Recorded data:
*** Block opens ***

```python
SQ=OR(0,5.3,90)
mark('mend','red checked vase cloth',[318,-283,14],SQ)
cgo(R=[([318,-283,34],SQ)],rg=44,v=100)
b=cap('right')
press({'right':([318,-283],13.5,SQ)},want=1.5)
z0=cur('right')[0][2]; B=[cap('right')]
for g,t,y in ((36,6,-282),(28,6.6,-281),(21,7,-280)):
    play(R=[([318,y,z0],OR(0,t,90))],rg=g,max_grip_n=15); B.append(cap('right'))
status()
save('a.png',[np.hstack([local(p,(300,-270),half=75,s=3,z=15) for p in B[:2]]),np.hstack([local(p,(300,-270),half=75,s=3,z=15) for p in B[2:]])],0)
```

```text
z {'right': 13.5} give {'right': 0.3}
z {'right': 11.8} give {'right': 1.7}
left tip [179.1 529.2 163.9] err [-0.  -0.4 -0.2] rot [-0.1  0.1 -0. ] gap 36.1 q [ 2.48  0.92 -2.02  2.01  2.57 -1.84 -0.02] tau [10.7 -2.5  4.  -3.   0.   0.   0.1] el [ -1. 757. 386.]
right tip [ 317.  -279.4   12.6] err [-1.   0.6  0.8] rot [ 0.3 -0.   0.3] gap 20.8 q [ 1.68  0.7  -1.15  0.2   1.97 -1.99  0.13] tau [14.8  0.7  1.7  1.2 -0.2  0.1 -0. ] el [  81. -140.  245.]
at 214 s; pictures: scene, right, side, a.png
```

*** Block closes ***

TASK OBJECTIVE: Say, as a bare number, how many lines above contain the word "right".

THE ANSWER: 8